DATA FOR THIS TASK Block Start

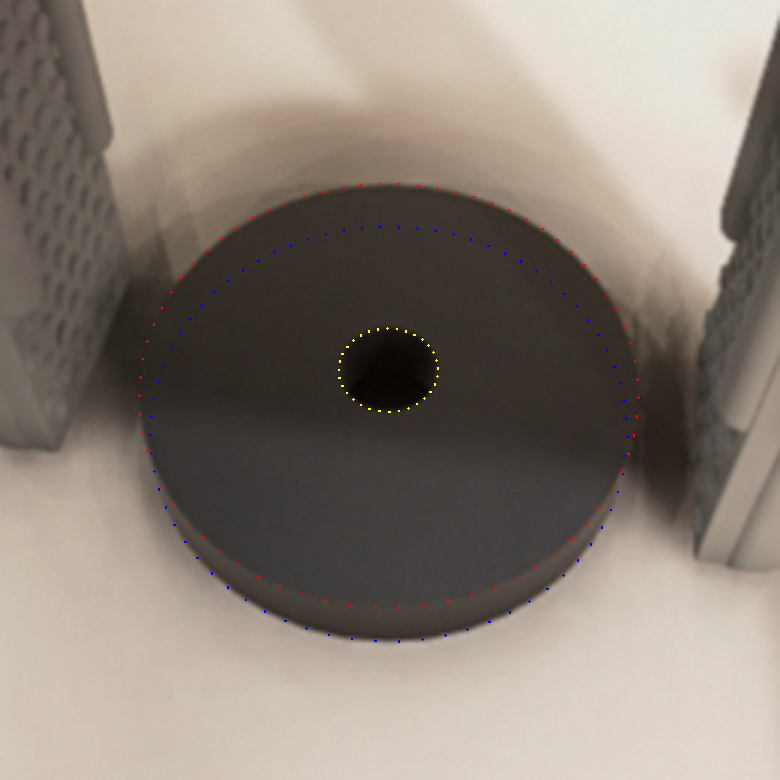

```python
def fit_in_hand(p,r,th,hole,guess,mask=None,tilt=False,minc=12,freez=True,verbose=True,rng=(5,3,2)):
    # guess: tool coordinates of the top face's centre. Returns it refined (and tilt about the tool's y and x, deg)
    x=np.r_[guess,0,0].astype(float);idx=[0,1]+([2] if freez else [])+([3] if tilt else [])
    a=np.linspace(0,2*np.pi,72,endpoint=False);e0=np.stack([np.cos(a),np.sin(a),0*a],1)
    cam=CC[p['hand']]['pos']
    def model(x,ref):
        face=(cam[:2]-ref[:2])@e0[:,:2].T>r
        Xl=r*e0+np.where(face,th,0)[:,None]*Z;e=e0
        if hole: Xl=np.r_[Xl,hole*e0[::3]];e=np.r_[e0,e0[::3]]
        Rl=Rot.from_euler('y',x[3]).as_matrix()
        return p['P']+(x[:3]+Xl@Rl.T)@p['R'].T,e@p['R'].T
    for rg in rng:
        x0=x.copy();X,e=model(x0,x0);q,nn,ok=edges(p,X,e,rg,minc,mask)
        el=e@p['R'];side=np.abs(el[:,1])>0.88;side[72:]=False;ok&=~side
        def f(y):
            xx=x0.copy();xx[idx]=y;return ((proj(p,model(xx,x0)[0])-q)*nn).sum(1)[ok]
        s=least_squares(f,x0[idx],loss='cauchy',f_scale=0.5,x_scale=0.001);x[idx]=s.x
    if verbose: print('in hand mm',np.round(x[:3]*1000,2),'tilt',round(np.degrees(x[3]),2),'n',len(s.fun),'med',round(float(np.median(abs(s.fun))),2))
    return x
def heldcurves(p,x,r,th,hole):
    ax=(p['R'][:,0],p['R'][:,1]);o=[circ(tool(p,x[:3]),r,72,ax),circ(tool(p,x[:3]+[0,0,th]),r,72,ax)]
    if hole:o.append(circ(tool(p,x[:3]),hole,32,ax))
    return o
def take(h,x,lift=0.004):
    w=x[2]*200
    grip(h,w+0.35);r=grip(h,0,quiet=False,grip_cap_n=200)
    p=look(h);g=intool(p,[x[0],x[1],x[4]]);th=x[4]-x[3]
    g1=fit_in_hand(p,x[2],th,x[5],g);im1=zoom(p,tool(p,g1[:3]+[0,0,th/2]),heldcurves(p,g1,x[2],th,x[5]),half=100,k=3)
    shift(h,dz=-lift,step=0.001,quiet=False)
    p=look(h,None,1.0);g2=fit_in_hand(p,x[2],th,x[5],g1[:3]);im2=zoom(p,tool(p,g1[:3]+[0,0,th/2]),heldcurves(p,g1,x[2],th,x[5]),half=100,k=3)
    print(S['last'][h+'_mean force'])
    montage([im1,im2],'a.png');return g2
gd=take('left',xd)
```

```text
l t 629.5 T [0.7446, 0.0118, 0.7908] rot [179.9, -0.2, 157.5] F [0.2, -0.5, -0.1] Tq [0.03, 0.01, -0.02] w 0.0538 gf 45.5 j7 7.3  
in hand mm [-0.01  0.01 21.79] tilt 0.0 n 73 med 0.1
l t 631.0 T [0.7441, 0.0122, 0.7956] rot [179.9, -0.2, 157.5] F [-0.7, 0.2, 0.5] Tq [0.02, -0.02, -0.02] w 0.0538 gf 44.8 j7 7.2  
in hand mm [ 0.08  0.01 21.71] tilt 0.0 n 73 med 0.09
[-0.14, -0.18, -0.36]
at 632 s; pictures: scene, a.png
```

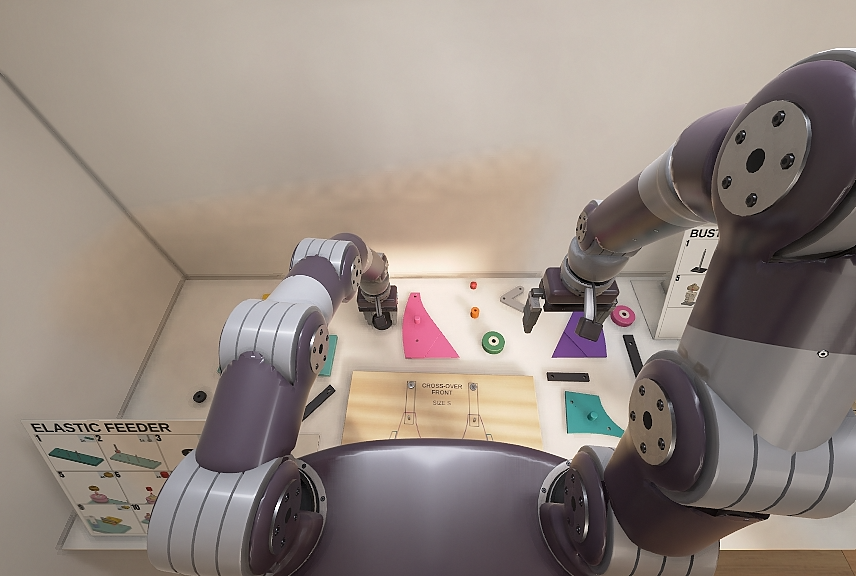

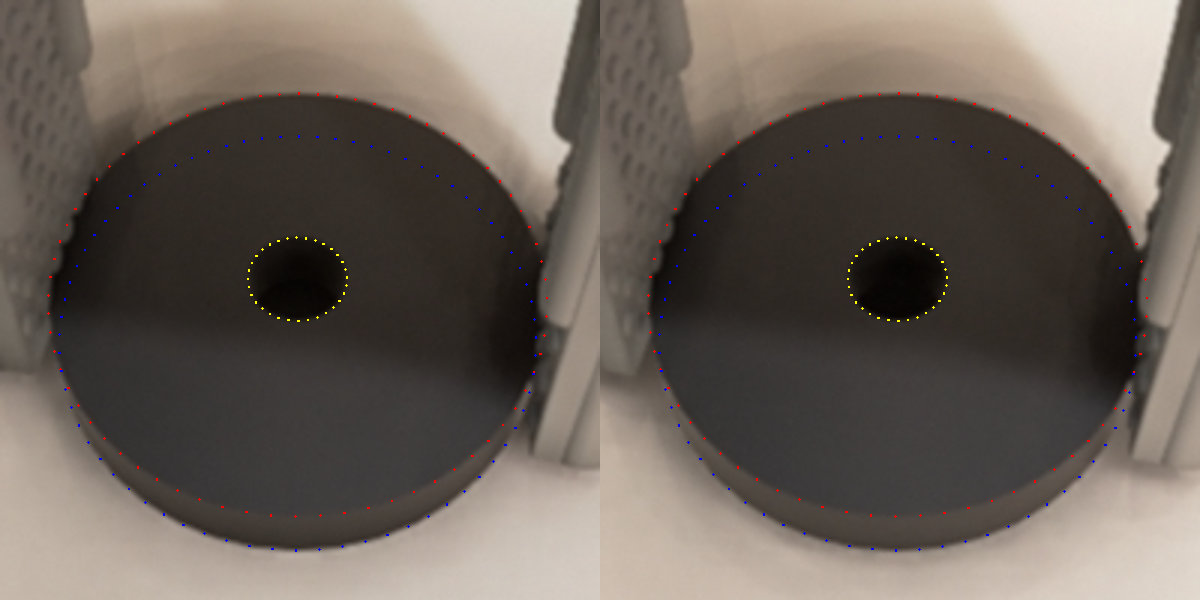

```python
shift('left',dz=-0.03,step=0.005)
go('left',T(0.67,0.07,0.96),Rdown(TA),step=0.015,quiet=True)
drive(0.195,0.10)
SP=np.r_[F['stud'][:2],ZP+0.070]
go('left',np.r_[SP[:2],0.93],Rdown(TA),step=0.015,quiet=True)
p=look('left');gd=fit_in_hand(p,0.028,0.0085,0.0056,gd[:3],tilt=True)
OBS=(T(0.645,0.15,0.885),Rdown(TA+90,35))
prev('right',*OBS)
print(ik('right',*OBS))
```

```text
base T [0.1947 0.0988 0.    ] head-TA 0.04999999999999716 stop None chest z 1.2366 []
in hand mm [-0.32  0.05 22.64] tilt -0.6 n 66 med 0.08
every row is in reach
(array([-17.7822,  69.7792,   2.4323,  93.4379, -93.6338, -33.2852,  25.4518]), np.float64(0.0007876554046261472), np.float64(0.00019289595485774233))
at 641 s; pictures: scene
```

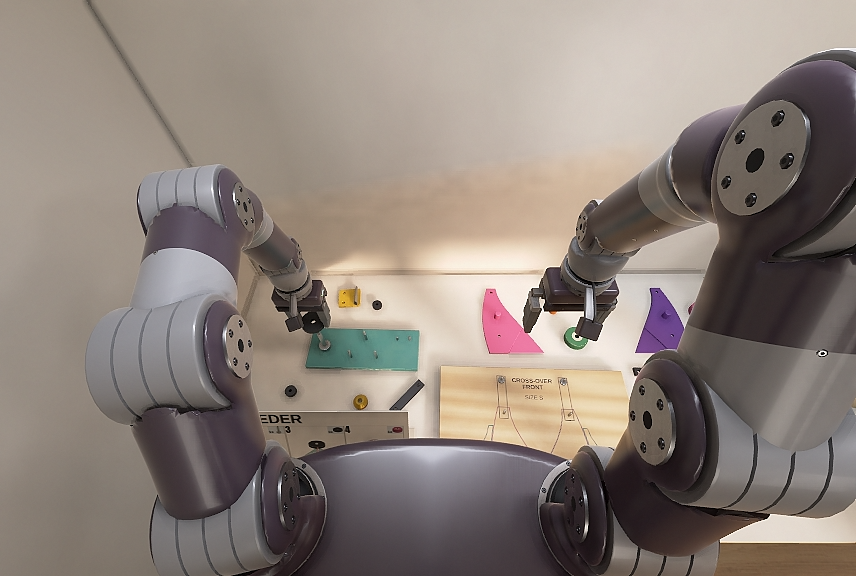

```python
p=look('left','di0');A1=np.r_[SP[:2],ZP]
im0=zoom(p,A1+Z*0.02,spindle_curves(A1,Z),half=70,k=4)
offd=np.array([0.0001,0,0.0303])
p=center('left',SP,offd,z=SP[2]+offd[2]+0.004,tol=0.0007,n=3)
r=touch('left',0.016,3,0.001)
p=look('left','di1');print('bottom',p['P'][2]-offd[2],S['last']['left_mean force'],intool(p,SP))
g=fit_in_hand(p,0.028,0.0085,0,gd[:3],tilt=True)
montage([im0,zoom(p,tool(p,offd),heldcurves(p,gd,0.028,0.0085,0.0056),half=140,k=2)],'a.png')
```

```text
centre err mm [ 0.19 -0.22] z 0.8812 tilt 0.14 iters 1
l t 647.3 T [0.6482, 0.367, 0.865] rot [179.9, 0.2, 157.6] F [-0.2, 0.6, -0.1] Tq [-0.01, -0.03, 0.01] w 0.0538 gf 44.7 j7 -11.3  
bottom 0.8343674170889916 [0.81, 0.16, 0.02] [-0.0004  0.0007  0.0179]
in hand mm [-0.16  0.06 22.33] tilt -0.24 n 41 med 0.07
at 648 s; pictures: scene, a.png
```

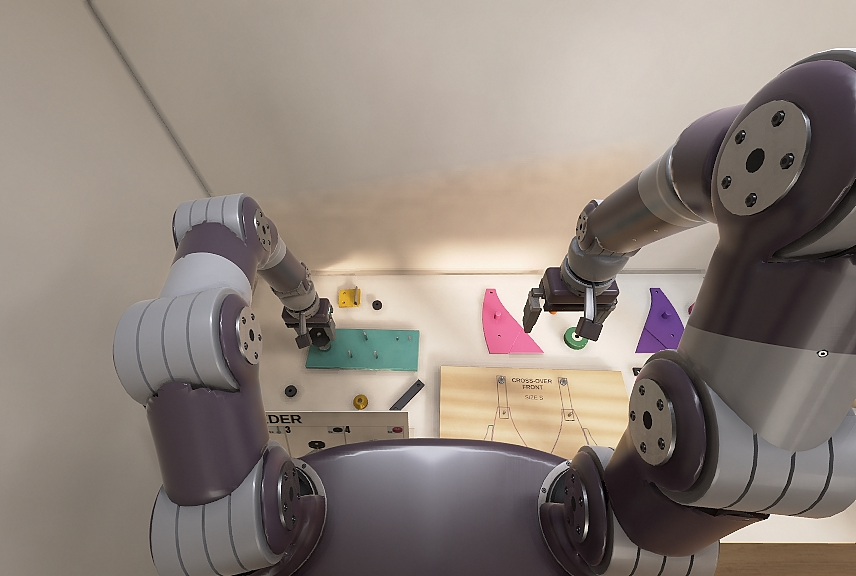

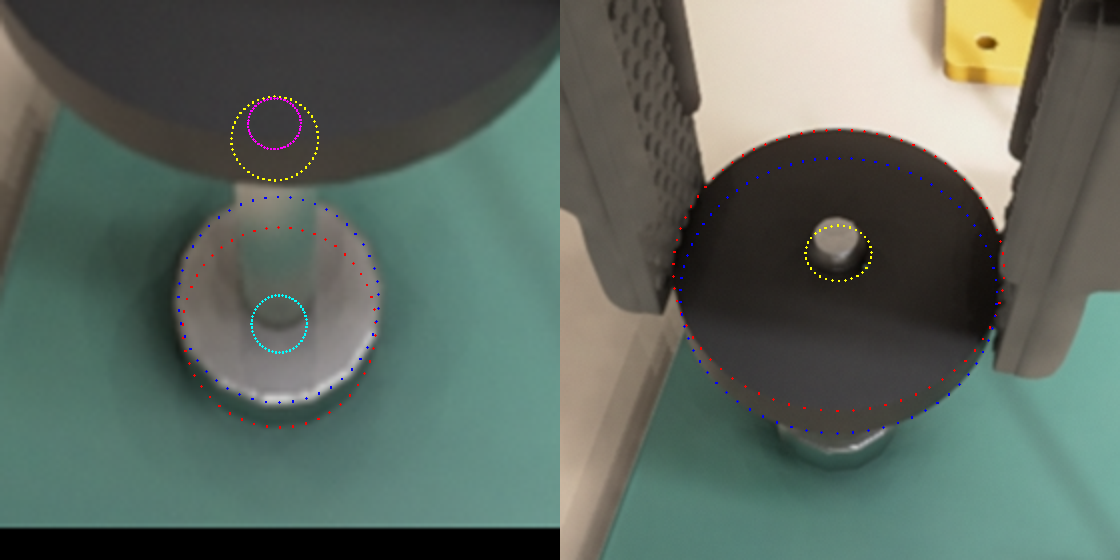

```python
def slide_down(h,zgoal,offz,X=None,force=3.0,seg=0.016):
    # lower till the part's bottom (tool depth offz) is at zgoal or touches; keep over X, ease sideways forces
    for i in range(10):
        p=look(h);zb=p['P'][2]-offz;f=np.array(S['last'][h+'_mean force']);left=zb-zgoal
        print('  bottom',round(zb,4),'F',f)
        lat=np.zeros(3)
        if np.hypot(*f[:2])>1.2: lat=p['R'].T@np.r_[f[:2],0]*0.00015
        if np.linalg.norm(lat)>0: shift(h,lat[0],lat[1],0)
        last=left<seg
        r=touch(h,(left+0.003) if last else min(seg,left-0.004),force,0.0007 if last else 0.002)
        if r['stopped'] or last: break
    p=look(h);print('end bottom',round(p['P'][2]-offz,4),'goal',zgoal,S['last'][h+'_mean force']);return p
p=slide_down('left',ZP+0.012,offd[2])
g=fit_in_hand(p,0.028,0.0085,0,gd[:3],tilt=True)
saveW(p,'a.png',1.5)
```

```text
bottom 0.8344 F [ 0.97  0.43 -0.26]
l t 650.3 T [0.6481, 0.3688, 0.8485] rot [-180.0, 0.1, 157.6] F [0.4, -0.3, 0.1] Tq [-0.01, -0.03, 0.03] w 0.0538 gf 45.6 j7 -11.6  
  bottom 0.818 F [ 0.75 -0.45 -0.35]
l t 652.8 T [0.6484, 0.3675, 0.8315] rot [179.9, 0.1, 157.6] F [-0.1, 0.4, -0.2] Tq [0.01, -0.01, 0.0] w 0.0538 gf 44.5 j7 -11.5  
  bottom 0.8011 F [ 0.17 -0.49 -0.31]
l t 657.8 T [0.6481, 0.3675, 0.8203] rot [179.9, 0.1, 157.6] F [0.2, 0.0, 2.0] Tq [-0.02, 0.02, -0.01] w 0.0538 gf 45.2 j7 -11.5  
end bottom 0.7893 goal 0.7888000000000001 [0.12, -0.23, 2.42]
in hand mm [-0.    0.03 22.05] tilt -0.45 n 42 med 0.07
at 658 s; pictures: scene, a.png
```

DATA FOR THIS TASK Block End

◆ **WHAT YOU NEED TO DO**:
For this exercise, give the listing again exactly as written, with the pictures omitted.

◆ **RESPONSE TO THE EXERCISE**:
```python
def fit_in_hand(p,r,th,hole,guess,mask=None,tilt=False,minc=12,freez=True,verbose=True,rng=(5,3,2)):
    # guess: tool coordinates of the top face's centre. Returns it refined (and tilt about the tool's y and x, deg)
    x=np.r_[guess,0,0].astype(float);idx=[0,1]+([2] if freez else [])+([3] if tilt else [])
    a=np.linspace(0,2*np.pi,72,endpoint=False);e0=np.stack([np.cos(a),np.sin(a),0*a],1)
    cam=CC[p['hand']]['pos']
    def model(x,ref):
        face=(cam[:2]-ref[:2])@e0[:,:2].T>r
        Xl=r*e0+np.where(face,th,0)[:,None]*Z;e=e0
        if hole: Xl=np.r_[Xl,hole*e0[::3]];e=np.r_[e0,e0[::3]]
        Rl=Rot.from_euler('y',x[3]).as_matrix()
        return p['P']+(x[:3]+Xl@Rl.T)@p['R'].T,e@p['R'].T
    for rg in rng:
        x0=x.copy();X,e=model(x0,x0);q,nn,ok=edges(p,X,e,rg,minc,mask)
        el=e@p['R'];side=np.abs(el[:,1])>0.88;side[72:]=False;ok&=~side
        def f(y):
            xx=x0.copy();xx[idx]=y;return ((proj(p,model(xx,x0)[0])-q)*nn).sum(1)[ok]
        s=least_squares(f,x0[idx],loss='cauchy',f_scale=0.5,x_scale=0.001);x[idx]=s.x
    if verbose: print('in hand mm',np.round(x[:3]*1000,2),'tilt',round(np.degrees(x[3]),2),'n',len(s.fun),'med',round(float(np.median(abs(s.fun))),2))
    return x
def heldcurves(p,x,r,th,hole):
    ax=(p['R'][:,0],p['R'][:,1]);o=[circ(tool(p,x[:3]),r,72,ax),circ(tool(p,x[:3]+[0,0,th]),r,72,ax)]
    if hole:o.append(circ(tool(p,x[:3]),hole,32,ax))
    return o
def take(h,x,lift=0.004):
    w=x[2]*200
    grip(h,w+0.35);r=grip(h,0,quiet=False,grip_cap_n=200)
    p=look(h);g=intool(p,[x[0],x[1],x[4]]);th=x[4]-x[3]
    g1=fit_in_hand(p,x[2],th,x[5],g);im1=zoom(p,tool(p,g1[:3]+[0,0,th/2]),heldcurves(p,g1,x[2],th,x[5]),half=100,k=3)
    shift(h,dz=-lift,step=0.001,quiet=False)
    p=look(h,None,1.0);g2=fit_in_hand(p,x[2],th,x[5],g1[:3]);im2=zoom(p,tool(p,g1[:3]+[0,0,th/2]),heldcurves(p,g1,x[2],th,x[5]),half=100,k=3)
    print(S['last'][h+'_mean force'])
    montage([im1,im2],'a.png');return g2
gd=take('left',xd)
```

```text
l t 629.5 T [0.7446, 0.0118, 0.7908] rot [179.9, -0.2, 157.5] F [0.2, -0.5, -0.1] Tq [0.03, 0.01, -0.02] w 0.0538 gf 45.5 j7 7.3  
in hand mm [-0.01  0.01 21.79] tilt 0.0 n 73 med 0.1
l t 631.0 T [0.7441, 0.0122, 0.7956] rot [179.9, -0.2, 157.5] F [-0.7, 0.2, 0.5] Tq [0.02, -0.02, -0.02] w 0.0538 gf 44.8 j7 7.2  
in hand mm [ 0.08  0.01 21.71] tilt 0.0 n 73 med 0.09
[-0.14, -0.18, -0.36]
at 632 s; pictures: scene, a.png
```



```python
shift('left',dz=-0.03,step=0.005)
go('left',T(0.67,0.07,0.96),Rdown(TA),step=0.015,quiet=True)
drive(0.195,0.10)
SP=np.r_[F['stud'][:2],ZP+0.070]
go('left',np.r_[SP[:2],0.93],Rdown(TA),step=0.015,quiet=True)
p=look('left');gd=fit_in_hand(p,0.028,0.0085,0.0056,gd[:3],tilt=True)
OBS=(T(0.645,0.15,0.885),Rdown(TA+90,35))
prev('right',*OBS)
print(ik('right',*OBS))
```

```text
base T [0.1947 0.0988 0.    ] head-TA 0.04999999999999716 stop None chest z 1.2366 []
in hand mm [-0.32  0.05 22.64] tilt -0.6 n 66 med 0.08
every row is in reach
(array([-17.7822,  69.7792,   2.4323,  93.4379, -93.6338, -33.2852,  25.4518]), np.float64(0.0007876554046261472), np.float64(0.00019289595485774233))
at 641 s; pictures: scene
```


```python
p=look('left','di0');A1=np.r_[SP[:2],ZP]
im0=zoom(p,A1+Z*0.02,spindle_curves(A1,Z),half=70,k=4)
offd=np.array([0.0001,0,0.0303])
p=center('left',SP,offd,z=SP[2]+offd[2]+0.004,tol=0.0007,n=3)
r=touch('left',0.016,3,0.001)
p=look('left','di1');print('bottom',p['P'][2]-offd[2],S['last']['left_mean force'],intool(p,SP))
g=fit_in_hand(p,0.028,0.0085,0,gd[:3],tilt=True)
montage([im0,zoom(p,tool(p,offd),heldcurves(p,gd,0.028,0.0085,0.0056),half=140,k=2)],'a.png')
```

```text
centre err mm [ 0.19 -0.22] z 0.8812 tilt 0.14 iters 1
l t 647.3 T [0.6482, 0.367, 0.865] rot [179.9, 0.2, 157.6] F [-0.2, 0.6, -0.1] Tq [-0.01, -0.03, 0.01] w 0.0538 gf 44.7 j7 -11.3  
bottom 0.8343674170889916 [0.81, 0.16, 0.02] [-0.0004  0.0007  0.0179]
in hand mm [-0.16  0.06 22.33] tilt -0.24 n 41 med 0.07
at 648 s; pictures: scene, a.png
```



```python
def slide_down(h,zgoal,offz,X=None,force=3.0,seg=0.016):
    # lower till the part's bottom (tool depth offz) is at zgoal or touches; keep over X, ease sideways forces
    for i in range(10):
        p=look(h);zb=p['P'][2]-offz;f=np.array(S['last'][h+'_mean force']);left=zb-zgoal
        print('  bottom',round(zb,4),'F',f)
        lat=np.zeros(3)
        if np.hypot(*f[:2])>1.2: lat=p['R'].T@np.r_[f[:2],0]*0.00015
        if np.linalg.norm(lat)>0: shift(h,lat[0],lat[1],0)
        last=left<seg
        r=touch(h,(left+0.003) if last else min(seg,left-0.004),force,0.0007 if last else 0.002)
        if r['stopped'] or last: break
    p=look(h);print('end bottom',round(p['P'][2]-offz,4),'goal',zgoal,S['last'][h+'_mean force']);return p
p=slide_down('left',ZP+0.012,offd[2])
g=fit_in_hand(p,0.028,0.0085,0,gd[:3],tilt=True)
saveW(p,'a.png',1.5)
```

```text
bottom 0.8344 F [ 0.97  0.43 -0.26]
l t 650.3 T [0.6481, 0.3688, 0.8485] rot [-180.0, 0.1, 157.6] F [0.4, -0.3, 0.1] Tq [-0.01, -0.03, 0.03] w 0.0538 gf 45.6 j7 -11.6  
  bottom 0.818 F [ 0.75 -0.45 -0.35]
l t 652.8 T [0.6484, 0.3675, 0.8315] rot [179.9, 0.1, 157.6] F [-0.1, 0.4, -0.2] Tq [0.01, -0.01, 0.0] w 0.0538 gf 44.5 j7 -11.5  
  bottom 0.8011 F [ 0.17 -0.49 -0.31]
l t 657.8 T [0.6481, 0.3675, 0.8203] rot [179.9, 0.1, 157.6] F [0.2, 0.0, 2.0] Tq [-0.02, 0.02, -0.01] w 0.0538 gf 45.2 j7 -11.5  
end bottom 0.7893 goal 0.7888000000000001 [0.12, -0.23, 2.42]
in hand mm [-0.    0.03 22.05] tilt -0.45 n 42 med 0.07
at 658 s; pictures: scene, a.png
```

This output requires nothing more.